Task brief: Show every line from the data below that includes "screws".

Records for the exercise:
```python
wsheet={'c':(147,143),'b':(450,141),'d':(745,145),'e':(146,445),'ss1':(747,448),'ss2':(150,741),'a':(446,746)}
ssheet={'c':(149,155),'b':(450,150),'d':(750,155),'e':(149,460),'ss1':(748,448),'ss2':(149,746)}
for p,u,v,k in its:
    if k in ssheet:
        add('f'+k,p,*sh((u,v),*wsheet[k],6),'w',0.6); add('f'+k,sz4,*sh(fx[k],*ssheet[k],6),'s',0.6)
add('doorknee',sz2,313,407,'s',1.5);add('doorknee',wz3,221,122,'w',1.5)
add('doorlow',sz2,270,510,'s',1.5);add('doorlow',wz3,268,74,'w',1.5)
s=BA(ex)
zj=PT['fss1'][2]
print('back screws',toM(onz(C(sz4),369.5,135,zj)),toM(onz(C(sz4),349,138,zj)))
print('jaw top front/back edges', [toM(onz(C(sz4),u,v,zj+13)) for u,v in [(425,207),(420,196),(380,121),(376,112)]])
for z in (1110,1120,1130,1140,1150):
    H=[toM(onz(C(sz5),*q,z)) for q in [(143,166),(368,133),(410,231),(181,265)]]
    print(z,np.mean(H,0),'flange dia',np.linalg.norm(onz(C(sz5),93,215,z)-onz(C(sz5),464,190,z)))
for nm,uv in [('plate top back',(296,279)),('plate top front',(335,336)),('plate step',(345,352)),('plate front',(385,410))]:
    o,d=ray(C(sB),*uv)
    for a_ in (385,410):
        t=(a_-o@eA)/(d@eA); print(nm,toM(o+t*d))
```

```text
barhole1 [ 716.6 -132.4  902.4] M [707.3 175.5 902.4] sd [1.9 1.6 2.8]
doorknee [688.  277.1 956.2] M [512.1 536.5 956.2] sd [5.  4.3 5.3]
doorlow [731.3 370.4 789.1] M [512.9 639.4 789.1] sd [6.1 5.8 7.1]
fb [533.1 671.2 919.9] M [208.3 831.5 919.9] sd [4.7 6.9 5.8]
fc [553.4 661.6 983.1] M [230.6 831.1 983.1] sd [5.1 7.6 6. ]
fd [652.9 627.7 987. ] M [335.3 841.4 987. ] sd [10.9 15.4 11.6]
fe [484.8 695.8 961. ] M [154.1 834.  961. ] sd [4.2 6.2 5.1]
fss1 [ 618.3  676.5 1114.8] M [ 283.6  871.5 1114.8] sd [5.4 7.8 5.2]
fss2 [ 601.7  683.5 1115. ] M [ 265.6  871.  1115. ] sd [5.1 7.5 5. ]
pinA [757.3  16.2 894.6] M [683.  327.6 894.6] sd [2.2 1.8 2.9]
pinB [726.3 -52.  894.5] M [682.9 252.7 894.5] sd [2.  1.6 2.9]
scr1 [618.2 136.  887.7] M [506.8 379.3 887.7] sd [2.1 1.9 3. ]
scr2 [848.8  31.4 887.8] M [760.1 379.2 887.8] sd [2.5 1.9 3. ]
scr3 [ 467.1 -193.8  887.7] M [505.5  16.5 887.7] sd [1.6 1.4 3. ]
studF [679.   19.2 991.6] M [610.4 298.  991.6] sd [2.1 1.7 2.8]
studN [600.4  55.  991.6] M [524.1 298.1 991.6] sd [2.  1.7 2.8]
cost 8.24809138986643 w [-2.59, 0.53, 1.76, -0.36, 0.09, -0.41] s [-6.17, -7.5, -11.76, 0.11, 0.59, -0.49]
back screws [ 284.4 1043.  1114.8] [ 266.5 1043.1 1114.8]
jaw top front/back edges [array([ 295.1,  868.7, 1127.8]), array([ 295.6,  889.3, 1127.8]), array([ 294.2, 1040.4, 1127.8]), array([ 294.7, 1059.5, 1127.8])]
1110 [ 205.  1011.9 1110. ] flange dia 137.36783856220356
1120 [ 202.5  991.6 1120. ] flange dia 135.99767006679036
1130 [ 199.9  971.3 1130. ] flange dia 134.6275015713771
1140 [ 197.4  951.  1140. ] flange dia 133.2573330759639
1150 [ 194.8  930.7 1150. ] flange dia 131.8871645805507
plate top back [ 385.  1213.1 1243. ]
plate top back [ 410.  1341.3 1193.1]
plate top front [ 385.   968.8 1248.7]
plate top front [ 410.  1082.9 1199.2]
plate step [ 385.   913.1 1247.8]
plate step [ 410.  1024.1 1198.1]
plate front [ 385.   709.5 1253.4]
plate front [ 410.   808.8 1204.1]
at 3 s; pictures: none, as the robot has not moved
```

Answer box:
print('back screws',toM(onz(C(sz4),369.5,135,zj)),toM(onz(C(sz4),349,138,zj)))
back screws [ 284.4 1043.  1114.8] [ 266.5 1043.1 1114.8]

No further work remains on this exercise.